Когда опера закончилась, я вышел на сцену. Кто-то, очевидно, предупредил хор и артистов, что я хочу их поприветствовать, потому что не ушел никто. Не могу передать, как я был растроган выражениями любви и уважения, которыми меня встретили. В день, когда праздновалась дружба между итальянцами и американцами и я играл главную роль, так приятно было услышать, как хор из-за занавеса запел гимн Италии!

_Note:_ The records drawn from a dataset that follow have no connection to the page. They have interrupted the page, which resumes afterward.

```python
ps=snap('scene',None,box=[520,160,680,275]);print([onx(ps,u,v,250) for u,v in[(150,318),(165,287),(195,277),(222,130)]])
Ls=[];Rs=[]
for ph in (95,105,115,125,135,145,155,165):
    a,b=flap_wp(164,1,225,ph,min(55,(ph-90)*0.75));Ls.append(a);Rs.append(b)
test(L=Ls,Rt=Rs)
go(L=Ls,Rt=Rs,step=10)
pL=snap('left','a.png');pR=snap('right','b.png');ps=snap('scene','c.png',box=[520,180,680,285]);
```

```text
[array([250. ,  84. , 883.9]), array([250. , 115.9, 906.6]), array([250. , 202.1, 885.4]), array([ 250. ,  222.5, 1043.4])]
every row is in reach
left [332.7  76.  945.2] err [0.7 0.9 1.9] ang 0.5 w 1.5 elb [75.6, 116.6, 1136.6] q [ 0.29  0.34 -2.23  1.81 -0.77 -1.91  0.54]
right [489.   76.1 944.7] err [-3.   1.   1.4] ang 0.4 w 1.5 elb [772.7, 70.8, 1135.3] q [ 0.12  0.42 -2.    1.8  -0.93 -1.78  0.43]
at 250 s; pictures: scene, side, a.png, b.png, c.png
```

Сценарий «Каллас навсегда» был написан Мартином Шерманом, с которым много лет назад меня познакомил Кристофер Хэмптон, работавший тогда над моими «Флорентийцами». Мартин меня очень интересовал с тех пор, как я посмотрел на Бродвее его комедию «Склонность» с Ричардом Гиром. Мне он очень импонировал как человек, живой, очень умный и непредсказуемый. Когда мы работали над фильмом о Каллас, зашла речь о моих спектаклях на британской сцене, и я выразил сожаление, что никогда не ставил в Англии Пиранделло. Я не переставал об этом сокрушаться, и Мартин помог найти продюсера. Мне всегда хотелось отыскать английского писателя — «брата-близнеца», чего не удалось сделать в кино, и я предложил Мартину сделать перевод одной из лучших пьес Пиранделло «Это так, если вам так кажется». Написанная в 1917 году, она — настоящее сокровище, в котором уже есть все новые течения XX века, и одна из точек отсчета современного театра. Мартин подготовил идеальную адаптацию текста: он прекрасно ухватил тайну языка Пиранделло, его невинный и в то же время колкий юмор, игру двусмысленности, которая и раздражает, и приводит в восторг зрителя.